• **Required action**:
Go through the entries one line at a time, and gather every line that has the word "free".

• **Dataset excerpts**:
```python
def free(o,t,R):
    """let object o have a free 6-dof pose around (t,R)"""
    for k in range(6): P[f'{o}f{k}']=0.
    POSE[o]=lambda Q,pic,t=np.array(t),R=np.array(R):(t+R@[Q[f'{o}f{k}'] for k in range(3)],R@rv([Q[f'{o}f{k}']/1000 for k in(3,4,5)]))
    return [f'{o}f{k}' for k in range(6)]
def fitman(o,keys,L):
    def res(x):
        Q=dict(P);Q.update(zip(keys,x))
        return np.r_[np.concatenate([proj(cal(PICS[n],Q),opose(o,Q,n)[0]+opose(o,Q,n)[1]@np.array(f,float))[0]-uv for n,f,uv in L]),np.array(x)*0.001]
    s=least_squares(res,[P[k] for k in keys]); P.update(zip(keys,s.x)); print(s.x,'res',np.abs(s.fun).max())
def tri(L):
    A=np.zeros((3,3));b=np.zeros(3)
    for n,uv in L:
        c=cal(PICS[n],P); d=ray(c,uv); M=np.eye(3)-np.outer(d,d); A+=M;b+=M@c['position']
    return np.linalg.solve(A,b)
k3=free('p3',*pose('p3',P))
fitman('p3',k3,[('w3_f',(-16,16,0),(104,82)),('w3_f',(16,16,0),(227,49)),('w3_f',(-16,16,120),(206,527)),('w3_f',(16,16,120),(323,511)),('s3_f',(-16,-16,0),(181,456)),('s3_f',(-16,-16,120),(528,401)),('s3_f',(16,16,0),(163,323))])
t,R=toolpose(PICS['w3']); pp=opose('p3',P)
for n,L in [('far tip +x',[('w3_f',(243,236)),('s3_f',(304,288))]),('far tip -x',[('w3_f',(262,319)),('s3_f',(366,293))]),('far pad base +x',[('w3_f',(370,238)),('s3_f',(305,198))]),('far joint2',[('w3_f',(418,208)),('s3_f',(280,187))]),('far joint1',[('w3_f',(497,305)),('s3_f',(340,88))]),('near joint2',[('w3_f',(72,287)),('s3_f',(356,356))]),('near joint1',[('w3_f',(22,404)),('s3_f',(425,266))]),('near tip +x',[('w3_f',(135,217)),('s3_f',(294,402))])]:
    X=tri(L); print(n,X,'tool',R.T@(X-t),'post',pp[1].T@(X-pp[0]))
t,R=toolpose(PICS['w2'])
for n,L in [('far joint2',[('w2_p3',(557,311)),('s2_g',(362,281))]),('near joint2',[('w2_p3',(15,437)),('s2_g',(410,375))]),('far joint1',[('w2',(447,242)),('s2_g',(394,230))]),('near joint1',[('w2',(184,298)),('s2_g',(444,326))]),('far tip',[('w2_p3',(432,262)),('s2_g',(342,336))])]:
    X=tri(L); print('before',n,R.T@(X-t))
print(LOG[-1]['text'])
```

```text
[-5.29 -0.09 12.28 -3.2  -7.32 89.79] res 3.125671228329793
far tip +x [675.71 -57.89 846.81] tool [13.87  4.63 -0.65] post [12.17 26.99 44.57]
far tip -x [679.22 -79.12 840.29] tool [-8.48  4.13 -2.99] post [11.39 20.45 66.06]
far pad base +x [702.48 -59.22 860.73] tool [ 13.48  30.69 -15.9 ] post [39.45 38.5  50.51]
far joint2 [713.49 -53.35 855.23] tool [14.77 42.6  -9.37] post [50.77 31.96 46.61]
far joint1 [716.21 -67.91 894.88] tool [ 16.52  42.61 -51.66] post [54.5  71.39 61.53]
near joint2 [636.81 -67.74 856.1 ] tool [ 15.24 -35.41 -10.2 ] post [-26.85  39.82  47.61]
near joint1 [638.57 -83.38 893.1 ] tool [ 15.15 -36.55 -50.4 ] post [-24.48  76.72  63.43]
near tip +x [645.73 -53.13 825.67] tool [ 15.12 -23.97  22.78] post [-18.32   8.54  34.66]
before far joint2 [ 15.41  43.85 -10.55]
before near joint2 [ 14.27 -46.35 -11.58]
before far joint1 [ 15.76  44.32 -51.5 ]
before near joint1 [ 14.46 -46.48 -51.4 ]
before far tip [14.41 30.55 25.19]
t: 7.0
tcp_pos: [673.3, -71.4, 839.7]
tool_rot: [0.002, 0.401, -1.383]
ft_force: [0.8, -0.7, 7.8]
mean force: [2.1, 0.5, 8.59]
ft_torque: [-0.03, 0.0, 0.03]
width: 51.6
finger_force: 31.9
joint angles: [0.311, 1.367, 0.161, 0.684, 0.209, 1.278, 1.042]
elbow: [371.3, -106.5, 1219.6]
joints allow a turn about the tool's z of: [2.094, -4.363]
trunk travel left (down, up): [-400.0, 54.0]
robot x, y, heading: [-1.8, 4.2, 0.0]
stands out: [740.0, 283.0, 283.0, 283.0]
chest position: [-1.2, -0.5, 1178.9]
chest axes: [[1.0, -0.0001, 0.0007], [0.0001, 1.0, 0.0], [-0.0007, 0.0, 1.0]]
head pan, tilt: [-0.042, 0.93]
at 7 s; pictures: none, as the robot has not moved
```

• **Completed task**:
def free(o,t,R):
    """let object o have a free 6-dof pose around (t,R)"""
k3=free('p3',*pose('p3',P))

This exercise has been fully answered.